The steam condenser in question is a vertical, four pass, U-tube design with a spray header. The ring steam header is mounted inside of the ring spray header and both headers sit above the centrally hung tube bundle. The 10% quality steam either converges radially inward to the coils or radially outward to the spray curtain. Mixed spray/coil condensation should cause water droplets to get entrained in the coil flow.

The fundamental single tube frequency is 60 hz and the highest vortex shedding frequency (according to the Manufacturer) is 1/2 that (30hz). So either the liquid phase is lowering structural response or raising shedding frequency - or both.

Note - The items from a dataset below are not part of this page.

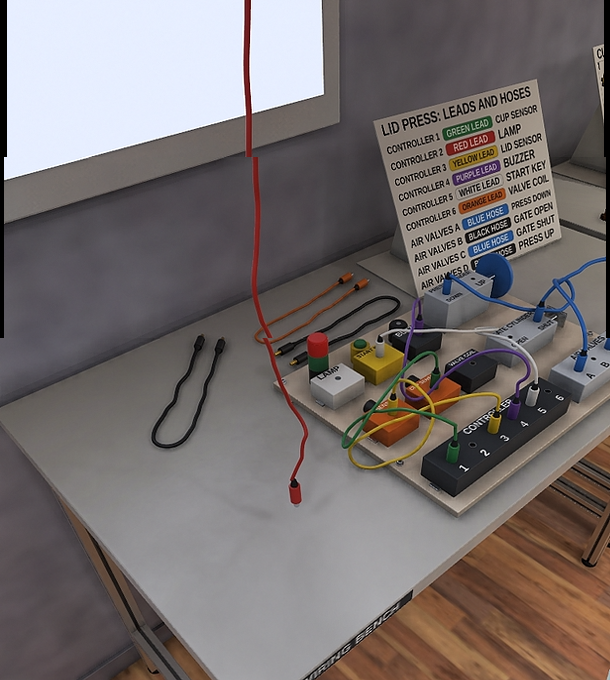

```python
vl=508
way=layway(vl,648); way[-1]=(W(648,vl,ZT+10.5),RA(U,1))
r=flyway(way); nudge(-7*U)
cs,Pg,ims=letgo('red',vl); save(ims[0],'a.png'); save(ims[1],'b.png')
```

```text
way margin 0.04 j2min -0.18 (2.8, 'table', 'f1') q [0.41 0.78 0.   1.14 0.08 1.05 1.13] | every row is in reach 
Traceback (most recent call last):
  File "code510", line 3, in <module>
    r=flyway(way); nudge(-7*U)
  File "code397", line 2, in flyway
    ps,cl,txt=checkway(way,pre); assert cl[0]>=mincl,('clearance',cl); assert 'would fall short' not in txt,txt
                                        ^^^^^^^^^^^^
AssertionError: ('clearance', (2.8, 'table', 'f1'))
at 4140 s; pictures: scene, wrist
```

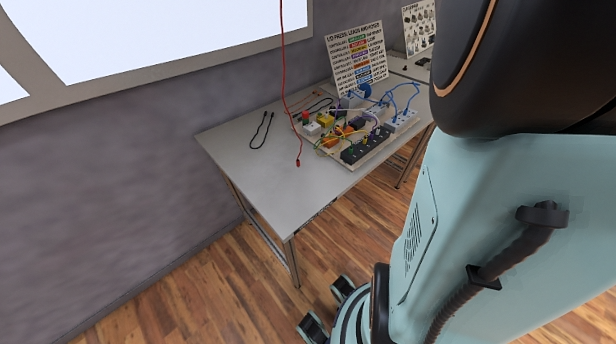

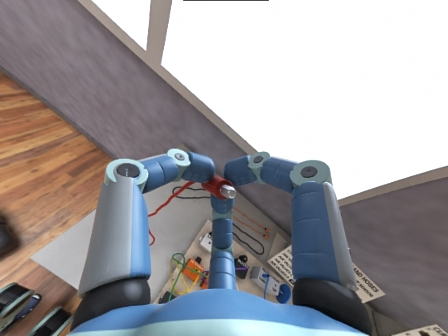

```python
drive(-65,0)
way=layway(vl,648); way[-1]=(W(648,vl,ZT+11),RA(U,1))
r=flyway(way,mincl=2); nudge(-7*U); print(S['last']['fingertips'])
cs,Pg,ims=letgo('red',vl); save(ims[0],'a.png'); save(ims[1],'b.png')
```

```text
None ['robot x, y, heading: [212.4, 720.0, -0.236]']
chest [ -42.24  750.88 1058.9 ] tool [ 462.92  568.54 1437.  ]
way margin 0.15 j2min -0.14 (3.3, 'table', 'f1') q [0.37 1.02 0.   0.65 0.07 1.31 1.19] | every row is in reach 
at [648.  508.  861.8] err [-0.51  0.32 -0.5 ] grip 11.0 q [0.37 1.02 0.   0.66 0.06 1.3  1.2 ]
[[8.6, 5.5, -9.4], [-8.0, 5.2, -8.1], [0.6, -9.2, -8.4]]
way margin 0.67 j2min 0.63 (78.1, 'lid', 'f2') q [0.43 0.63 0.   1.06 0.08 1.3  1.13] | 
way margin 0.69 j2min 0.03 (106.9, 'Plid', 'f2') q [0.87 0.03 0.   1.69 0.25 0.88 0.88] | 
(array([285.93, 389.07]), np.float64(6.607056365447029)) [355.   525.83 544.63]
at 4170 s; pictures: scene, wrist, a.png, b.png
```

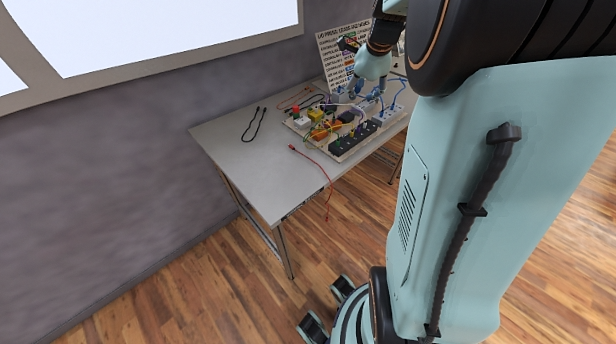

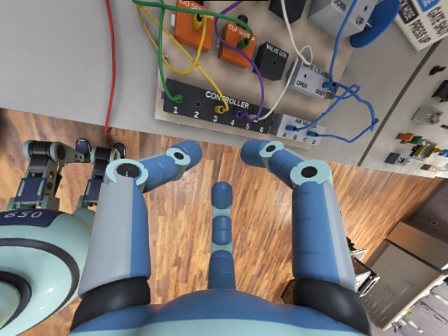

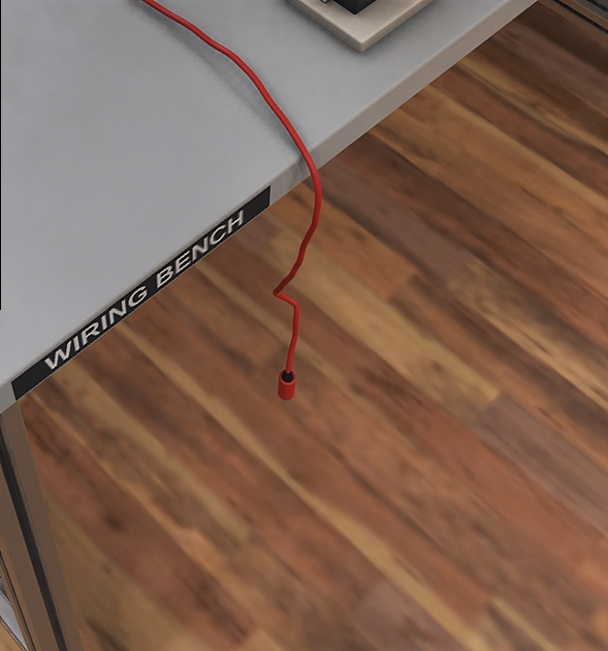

Could this happen and why would it affect only the coldest, first pass coils deep inside the bundle?

 

[hacksaw]

With tube bundles, the first layer of tubes forms jets that are synchronized in pairs. These synchronized jets have a greater effect on the subsequent tubes. The gap velocity governs.

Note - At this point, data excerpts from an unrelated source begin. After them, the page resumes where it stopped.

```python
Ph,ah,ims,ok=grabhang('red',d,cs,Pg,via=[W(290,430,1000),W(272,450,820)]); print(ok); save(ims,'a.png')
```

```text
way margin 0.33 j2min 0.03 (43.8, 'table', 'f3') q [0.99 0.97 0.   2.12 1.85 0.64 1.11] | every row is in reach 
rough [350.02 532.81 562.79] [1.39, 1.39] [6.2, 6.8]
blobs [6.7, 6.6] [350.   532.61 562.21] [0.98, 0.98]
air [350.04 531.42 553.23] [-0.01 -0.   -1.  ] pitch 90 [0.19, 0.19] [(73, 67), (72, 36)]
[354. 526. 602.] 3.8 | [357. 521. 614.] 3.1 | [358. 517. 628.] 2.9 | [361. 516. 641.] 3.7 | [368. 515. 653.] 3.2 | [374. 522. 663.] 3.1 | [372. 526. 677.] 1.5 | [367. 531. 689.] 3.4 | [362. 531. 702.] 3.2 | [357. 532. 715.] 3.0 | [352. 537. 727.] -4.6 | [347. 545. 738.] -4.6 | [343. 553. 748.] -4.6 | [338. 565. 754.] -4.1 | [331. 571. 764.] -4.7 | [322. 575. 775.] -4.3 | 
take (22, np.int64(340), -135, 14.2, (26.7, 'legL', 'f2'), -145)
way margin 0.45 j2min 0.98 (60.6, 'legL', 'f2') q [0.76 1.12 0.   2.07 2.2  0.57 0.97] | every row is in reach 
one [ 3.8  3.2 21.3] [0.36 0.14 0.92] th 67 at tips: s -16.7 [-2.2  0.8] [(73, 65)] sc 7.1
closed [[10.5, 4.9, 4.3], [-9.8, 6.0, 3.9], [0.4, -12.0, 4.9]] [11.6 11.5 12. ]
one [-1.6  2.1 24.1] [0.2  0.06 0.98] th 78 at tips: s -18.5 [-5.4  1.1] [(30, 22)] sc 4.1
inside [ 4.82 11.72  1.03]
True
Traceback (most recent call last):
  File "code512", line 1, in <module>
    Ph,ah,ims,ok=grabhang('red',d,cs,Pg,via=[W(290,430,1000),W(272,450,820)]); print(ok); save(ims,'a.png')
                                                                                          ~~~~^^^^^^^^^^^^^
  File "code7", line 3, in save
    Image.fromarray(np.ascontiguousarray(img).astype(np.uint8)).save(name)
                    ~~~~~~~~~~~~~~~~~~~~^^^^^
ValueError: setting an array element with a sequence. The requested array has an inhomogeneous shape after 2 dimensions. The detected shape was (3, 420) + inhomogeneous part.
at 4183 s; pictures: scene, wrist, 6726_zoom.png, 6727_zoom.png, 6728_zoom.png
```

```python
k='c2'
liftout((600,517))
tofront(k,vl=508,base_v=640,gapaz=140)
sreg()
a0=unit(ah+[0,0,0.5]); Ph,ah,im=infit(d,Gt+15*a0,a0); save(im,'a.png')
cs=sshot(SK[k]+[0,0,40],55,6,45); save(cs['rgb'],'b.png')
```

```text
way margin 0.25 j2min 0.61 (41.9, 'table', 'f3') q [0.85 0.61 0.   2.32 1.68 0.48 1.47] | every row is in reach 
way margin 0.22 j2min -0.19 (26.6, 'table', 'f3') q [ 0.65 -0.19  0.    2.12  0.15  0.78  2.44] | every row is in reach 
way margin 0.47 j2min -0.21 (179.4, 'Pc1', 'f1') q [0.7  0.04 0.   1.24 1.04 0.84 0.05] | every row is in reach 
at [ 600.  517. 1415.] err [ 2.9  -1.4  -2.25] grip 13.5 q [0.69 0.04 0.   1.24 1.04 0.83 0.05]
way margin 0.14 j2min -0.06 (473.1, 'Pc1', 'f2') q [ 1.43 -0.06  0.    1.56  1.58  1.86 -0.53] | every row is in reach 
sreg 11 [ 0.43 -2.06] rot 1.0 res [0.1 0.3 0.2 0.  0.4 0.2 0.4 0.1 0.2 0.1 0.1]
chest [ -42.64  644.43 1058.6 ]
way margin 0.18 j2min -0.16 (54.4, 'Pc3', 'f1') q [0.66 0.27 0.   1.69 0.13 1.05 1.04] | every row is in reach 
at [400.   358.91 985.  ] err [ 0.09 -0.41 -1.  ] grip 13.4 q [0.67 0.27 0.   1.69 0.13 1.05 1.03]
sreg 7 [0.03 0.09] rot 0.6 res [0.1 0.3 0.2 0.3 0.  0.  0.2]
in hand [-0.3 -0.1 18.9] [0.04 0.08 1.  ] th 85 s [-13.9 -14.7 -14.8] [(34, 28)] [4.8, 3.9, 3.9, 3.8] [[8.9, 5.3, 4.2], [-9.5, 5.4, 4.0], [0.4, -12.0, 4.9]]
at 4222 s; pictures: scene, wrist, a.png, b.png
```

The damage described suggest that flow induced resonance is occurring at a lower velocity than predicted by the vendors calculation. Could be a number of reasons including the actual construction

 

[hacksaw]

added mass does have an effect but more importantly you also have what are called subresonant behavior. This has more to do with the vortex shedding process. There is a dominant component of the vortex shedding process which is in the flow direction and occurs at roughly one half the strouhal frequency.

 

[hacksaw]

surely the manf has taken into account the added mass of the water "inside the tube", if not then you've got a mis-applied design.

 

[yamoffathoo]

The assumptions were:
1) flow is in vapour phase, droplets are gravimetrically separated from the vapour
2) peripheral tubes are under the most severe conditions because as the vapour penetrates into the tube bundle, a portion of it condenses, reducing its velocity, the remainder moves upward
3) the weight of the film condensate on tube surface per inch length is not included in equivalent tube weight

The effective weight of the tube per unit length is the sum of contained fluid, the metal (4.6 x more) and displaced fluid (6 x less).

 

[yamoffathoo]

Hacksaw, There is an operating history detail that might help - the coil flow was constant and a small fraction of what was needed for the steam load. The spray flow modulated as required to efficiently maintain saturation pressure of approximately 300 psig.

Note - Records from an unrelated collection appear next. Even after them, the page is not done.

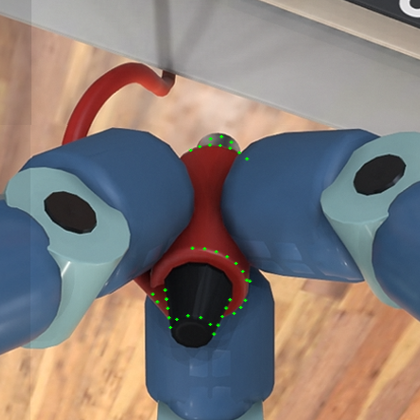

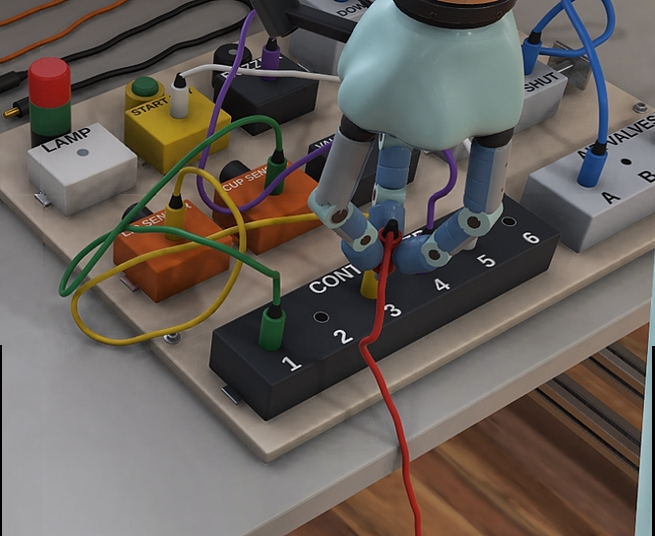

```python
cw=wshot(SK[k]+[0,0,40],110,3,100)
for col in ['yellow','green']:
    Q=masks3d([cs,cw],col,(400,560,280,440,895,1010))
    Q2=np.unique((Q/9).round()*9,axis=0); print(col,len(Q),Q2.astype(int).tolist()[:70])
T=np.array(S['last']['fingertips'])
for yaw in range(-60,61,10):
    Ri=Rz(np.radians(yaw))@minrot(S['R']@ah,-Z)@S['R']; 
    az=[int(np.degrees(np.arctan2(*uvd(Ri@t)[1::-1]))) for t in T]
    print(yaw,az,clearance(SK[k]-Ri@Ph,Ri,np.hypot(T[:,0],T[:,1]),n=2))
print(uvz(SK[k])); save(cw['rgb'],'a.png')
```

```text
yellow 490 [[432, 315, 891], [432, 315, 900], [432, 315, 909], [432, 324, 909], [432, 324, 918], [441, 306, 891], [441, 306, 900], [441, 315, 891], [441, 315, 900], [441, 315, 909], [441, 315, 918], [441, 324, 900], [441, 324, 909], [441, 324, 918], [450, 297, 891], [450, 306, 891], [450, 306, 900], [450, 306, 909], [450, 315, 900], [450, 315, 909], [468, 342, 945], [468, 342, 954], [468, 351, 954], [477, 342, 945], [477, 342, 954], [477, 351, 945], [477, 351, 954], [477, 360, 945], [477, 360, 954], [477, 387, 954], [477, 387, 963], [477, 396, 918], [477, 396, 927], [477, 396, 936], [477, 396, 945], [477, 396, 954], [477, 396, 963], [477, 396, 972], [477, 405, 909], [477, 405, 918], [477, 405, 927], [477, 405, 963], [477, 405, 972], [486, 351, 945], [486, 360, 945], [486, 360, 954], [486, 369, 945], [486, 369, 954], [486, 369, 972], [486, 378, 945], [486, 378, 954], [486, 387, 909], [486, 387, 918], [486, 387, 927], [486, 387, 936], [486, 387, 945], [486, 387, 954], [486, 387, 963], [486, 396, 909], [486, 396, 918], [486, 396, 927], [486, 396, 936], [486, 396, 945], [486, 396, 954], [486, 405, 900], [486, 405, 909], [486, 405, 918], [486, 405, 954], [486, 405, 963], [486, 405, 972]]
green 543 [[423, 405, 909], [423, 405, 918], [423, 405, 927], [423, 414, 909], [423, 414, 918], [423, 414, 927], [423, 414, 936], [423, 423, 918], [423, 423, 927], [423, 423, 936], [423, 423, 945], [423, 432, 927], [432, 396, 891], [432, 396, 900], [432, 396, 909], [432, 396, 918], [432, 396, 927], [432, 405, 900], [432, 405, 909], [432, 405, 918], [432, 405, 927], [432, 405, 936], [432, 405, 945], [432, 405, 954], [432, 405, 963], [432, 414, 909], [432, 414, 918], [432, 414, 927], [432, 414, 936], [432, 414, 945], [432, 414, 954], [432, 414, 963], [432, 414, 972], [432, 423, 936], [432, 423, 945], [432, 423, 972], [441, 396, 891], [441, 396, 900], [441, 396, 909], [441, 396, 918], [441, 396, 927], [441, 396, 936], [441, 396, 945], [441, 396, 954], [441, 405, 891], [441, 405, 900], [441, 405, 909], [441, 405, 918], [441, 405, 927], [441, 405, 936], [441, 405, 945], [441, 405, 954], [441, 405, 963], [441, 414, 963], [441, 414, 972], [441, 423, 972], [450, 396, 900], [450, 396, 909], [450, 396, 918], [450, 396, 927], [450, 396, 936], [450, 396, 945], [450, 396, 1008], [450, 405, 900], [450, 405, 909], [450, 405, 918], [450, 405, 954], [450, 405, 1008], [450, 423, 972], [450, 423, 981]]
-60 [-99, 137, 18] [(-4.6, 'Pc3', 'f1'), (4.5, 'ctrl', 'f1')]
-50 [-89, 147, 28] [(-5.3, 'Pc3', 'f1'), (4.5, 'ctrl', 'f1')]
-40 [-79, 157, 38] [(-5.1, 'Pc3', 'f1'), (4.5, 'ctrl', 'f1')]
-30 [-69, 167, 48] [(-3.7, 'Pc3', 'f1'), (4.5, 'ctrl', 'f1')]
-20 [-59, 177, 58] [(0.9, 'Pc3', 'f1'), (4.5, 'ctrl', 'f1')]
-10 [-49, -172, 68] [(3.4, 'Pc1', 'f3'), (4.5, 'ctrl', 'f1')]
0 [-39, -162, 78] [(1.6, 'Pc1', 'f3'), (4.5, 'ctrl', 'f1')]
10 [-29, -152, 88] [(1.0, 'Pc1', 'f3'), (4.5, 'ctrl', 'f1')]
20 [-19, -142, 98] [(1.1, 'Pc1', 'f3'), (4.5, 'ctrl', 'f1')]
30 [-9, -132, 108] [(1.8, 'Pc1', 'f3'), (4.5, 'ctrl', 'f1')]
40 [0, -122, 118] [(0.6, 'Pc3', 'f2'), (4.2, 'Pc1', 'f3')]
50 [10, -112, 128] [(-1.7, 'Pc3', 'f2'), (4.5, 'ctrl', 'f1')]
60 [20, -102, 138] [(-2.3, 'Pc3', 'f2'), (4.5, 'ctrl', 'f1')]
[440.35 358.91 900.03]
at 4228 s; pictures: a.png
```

Rather than droplet entrainment, could the result be an extremely dry, high quality vapour that arrives, with high velocity at the inner cold coils, driving the vortex shedding frequency up to the first fundamental for the tube spans just in that area of the coils?

 

[hacksaw]

check the steam velocity without the spray, i.e. a worse case condition, that will set your design limit

 

[yamoffathoo]

Both spray and coils have been designed for the same maximum steam flow - I have no issue with either mode of operation, only continuous, simultaneous operation of both - which is not part of the design basis.

Perhaps having too much condensing capacity and really coarse controls could lead to transient coil flooding? Could this lead to a 'steam cracking' phenomenon where plumes of vapour rise between core tubes that are coated with a thick descendiing film of condensate and rapid collapse sends shock waves through the tube bundle?

 

[hacksaw]

far more is going on that FIV or vortex shedding, have your supplier check the case for simultaneous case

good luck

 

[yamoffathoo]

My 'supplier' wants to sell me replacement tube bundles - no help trying to solve this operating puzzle.

If I understood the mechanism, then I could set limits on acceptable leakage past spray and coil control valves in all the other condensers. Running on sprays with leaky coil flow or running on coils with leaky spray flow could cause the same fretting degradation.